Mike Lester

Personal information
- Full name: Michael John Anthony Lester
- Date of birth: 4 August 1954 (age 71)
- Place of birth: Manchester, England
- Height: 5 ft 10 in (1.78 m)
- Position: Midfielder

Senior career*
- Years: Team / Apps / (Gls)
- 1972–1974: Oldham Athletic / 27 / (2)
- 1974–1977: Manchester City / 2 / (0)
- 1975–1976: → Stockport County (loan) / 9 / (1)
- 1977: Washington Diplomats / 24 / (1)
- 1977–1979: Grimsby Town / 48 / (10)
- 1979–1981: Barnsley / 64 / (11)
- 1981–1982: Exeter City / 19 / (6)
- 1982–1983: Bradford City / 49 / (2)
- 1983–1986: Scunthorpe United / 106 / (9)
- 1985–1986: → Hartlepool United (loan) / 11 / (1)
- 1986–1987: Stockport County / 11 / (0)
- 1987: Ludvika FK
- 1987–1988: Blackpool / 11 / (1)
- 1988–1990: Chorley
- Total:  / 381 / (44)

= Mike Lester (footballer) =

English footballer

Michael John Anthony Lester (born 4 August 1954) is an English former professional footballer who played as a defender/midfielder.

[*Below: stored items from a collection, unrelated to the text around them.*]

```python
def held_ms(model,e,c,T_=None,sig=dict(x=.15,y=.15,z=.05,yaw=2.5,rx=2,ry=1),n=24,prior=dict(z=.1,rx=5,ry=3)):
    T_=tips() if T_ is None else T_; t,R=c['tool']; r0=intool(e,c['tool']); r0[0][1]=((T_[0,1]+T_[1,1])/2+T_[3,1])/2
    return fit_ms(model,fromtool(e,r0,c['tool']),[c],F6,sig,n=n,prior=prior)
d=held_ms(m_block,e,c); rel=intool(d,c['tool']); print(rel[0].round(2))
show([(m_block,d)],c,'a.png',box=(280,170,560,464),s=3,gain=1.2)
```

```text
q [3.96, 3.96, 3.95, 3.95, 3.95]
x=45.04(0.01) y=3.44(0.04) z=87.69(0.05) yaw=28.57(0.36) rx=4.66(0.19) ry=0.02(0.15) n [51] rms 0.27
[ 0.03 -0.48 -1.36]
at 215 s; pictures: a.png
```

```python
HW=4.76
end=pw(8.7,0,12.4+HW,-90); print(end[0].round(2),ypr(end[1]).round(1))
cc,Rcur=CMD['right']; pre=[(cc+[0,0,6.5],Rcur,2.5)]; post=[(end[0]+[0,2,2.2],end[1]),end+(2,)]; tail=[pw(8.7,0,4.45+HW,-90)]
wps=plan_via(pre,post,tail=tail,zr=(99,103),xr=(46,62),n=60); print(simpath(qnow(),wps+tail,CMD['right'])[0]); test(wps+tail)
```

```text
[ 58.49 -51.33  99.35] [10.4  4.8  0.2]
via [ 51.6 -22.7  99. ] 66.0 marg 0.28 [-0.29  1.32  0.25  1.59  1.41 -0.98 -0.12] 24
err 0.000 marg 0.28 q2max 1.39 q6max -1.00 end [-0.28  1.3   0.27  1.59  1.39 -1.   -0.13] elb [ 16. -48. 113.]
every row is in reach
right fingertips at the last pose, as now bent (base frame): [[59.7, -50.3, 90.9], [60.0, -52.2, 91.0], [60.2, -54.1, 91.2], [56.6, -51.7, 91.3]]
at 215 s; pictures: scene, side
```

He made 381 appearances most at Scunthorpe from 1983 to 1986 with 106 appearances.

Lester played in the North American Soccer League with the Washington Diplomats, and was involved in an altercation with Pelé during his last appearance for the New York Cosmos in Washington.

He signed for Mossley in December 1989 and retired at the end of the season having made 24 appearances.

Later became assistant manager of Runcorn and then manager of Chadderton, Atherton Laburnum Rovers, Rochdale Town and Oldham Borough.